I’ve lived in NH the longest I ever lived anywhere. I am miserable and have never been so unhappy in my entire life. I thought Massachusetts was terrible and it was. I miss being around black people. Interestingly, I didn’t always feel this way.
Within the last year, the source of my unhappiness revealed itself when I started to date again. Dating made me realize I don’t want to be with a white man yet those are the only men asking me out. I want to be around people of color where my culture is embraced instead of ignored. I went to see Blackkklansman (my suggestion) on a date with a white guy, and his only comment after the movie, it was intense.
Social media reconnected me to my past. It helped me reconnect with friends from high school, college, medical school, and residency. This year I discovered my unhappiness stemmed from not being around my own culture. I miss having black friends in my life. I am not sure how I ended up surrounded by so few black friends.
I use to have real fun, and I use to feel love. While I made the decision to live here, it was the wrong one because it robbed me of happiness. I caution black people who may be considering a move to the area, NE is different. Think carefully especially if you have young children attending school.
When I speak to my friends of color I have to relearn being black:
- I have to learn to trust again.
- I have to relearn letting go.
- I have to relearn forgiveness.
- I have to relearn faith.
- Most of all, I have to relearn being real.
The present culture is suffocating me. It’s not my values or beliefs that I feel pressured to embrace to maintain the peace. I can’t be me when the air is so thin and void of oxygen. The real me is rather simple, maybe not. The grass always seems greener on the other side. The truth lies somewhere in between. Perhaps the problem is me.
It is me. If I kept in contact with friends, I would have had tremendous support throughout residency. Unfortunately, I was unknowingly processing traumas from my childhood triggered by an extremely stressful environment. It was then that I should have reached out to old friends, but instead, I withdrew. I always do or push people away.
My family didn’t know how to care. Imagine a 9-year-old daddy’s girl lost her dad and no one seemed to notice or care. No loving arms told me I would be safe. I don’t recall anyone showing affection or concern for my feelings or my brothers. As children, we had no choice but to control our emotions. Children’s tears did not trigger affection but rather had the opposite effect. After my father died, I remember leaving my home then us moving in with different relatives or friends until we immigrated to the US.
I didn’t realize the significance of my father’s death in my life’s trajectory until I had therapy some 35 years later. I underwent a form of cognitive behavioral therapy (CBT) called eye movement desensitization and reprocessing (EMDR). It revealed my father’s death was a pivotal turning point the brain hadn’t processed properly.
In one therapy session, I visualized a 9-year-old me sitting across from the adult me. I was to tell the 9-year-old me I would take care of her. At first, I couldn’t utter those words. It took a few sessions before I could. That moment was significant because the 9-year-old me finally got the comfort she never received. And the adult me finally processed the memory associated with living in darkness that haunted me most of life.
It’s amazing how writing can give one insight. When I started the post, I didn’t know where it would end. Now I understand how I ended up here: a job and wanting to get away from people.
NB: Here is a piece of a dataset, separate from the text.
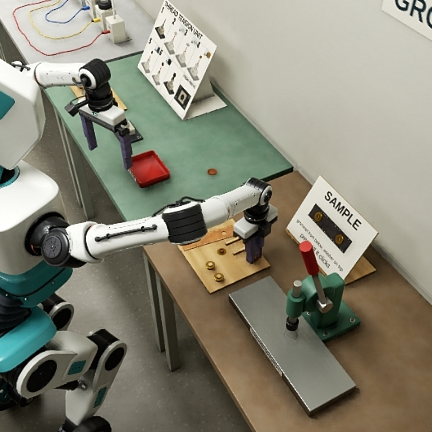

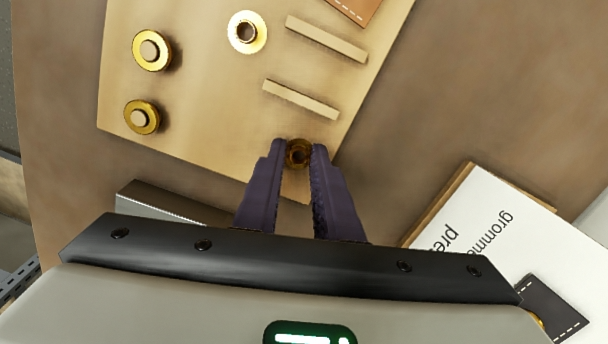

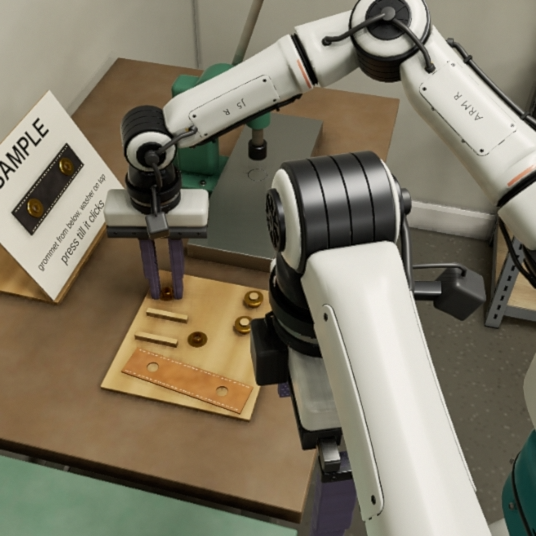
- Life is about connections to people and from that everything flows. In general, good connections lead to a good life; bad connections lead to a bad life.
- Don’t be afraid to share your joy and fear with friends. Through sharing our lives, we understand each other and develop trust.
- Spending time with friends is a way to relieve stress. When you spend time with people who care about you, it’s food for the soul. You also create memories that live on forever.
Has anyone else ever found themselves in a miserable situation and wondered how did they land there?
#Mythoughts is a cathartic section of FTL to unload and work through feelings.
Note: This post does not negate my appreciation for the support of friends and acquaintances in NE.